We begin with the Dow Jones industrial average, which has taken a 900 point haircut.
Even though the index is down significantly, it’s still significantly above where it was earlier this year.
We see similar with the S&P 500:
The past few days have not been kind, but in the bigger picture, there’s still no reason for panic.
We see a sharper impact to the NASDAQ:
This is more telling; the Dow Jones and S&P 500 tend to be perspectives on Big Business, whereas the NASDAQ is more inclusive of smaller publicly-traded companies. Thus, we see the Brexit impact magnified more.
The CBOE Volatility Index, or VIX, shows the panic well:
Instead of actual prices, the VIX shows how much volatility is in the market. The more uncertainty, the higher the VIX. While high, the VIX is nowhere near where it was during the 2007-2008 Great Recession.
30 Day LIBOR
We look next at LIBOR, the London Interbank Offering Rate. This is the rate which banks charge each other to borrow or lend money for a 30 day period. The higher LIBOR is, the more uncertain banks are of the immediate financial future, because they’d prefer to hold onto cash.
30 Day LIBOR is higher than average, but hasn’t spiked during the Brexit events as we might have expected.
90 Day LIBOR
We see a similar pattern in 90 Day LIBOR, the rate banks charge each other to borrow or lend money for a 90 day period:
The overall conclusion we can draw from interbank lending is that while there’s uncertainty, it’s not the crippling influence we’ve seen in the past.
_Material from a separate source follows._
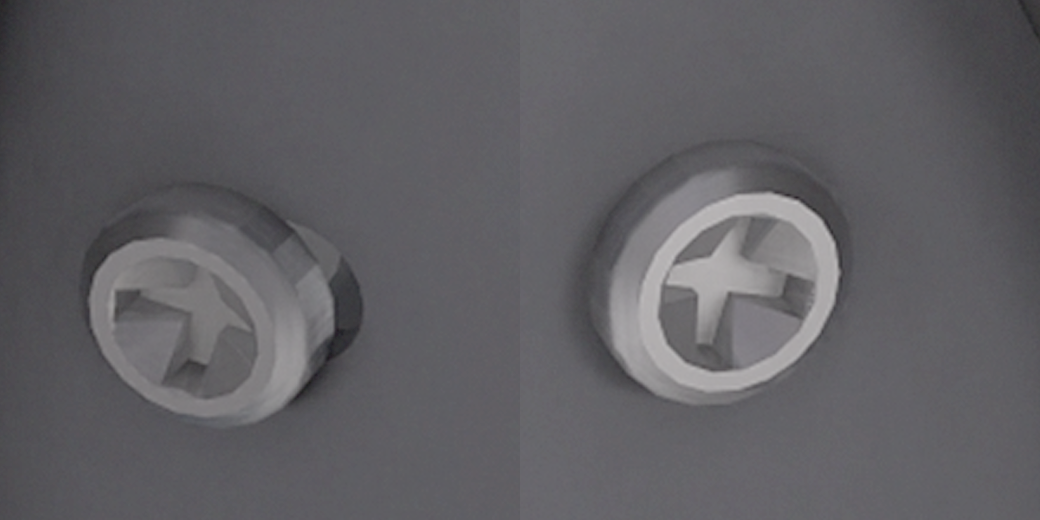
One of the true bellwethers, the Baltic Dry Index is the price of shipping goods via container ship.
We see that BDI barely moved in the wake of Brexit. This is an indicator we should keep an eye on in the weeks and months to come, but it’s a good sign that companies didn’t immediately cancel plans to ship things.
Where we see market moves is in the panic zone: gold. Gold is known for high volatility during uncertain times, and it does not disappoint:
Gold spiked to over $1,322 per ounce. Given current economic conditions, once the panic wears off, expect it to return to recent levels, unless the global financial system endures more shocks.
We see, in the early days, lots of panic. However, much of the panic is unwarranted when we look at the bigger picture of where markets were in earlier 2016. The fundamental underpinnings are still strong.
Should Brexit continue on – and there’s debate about that – then we can expect shocks to the market down the road, once the separate is truly underway. However, as of right now, only panic is fueling major market moves. Your best bet is to wait a little longer to see what else emerges. There may be legitimate cause for concern, but we have to wait until the dust from the panic cloud clears to truly see what our risk exposure is.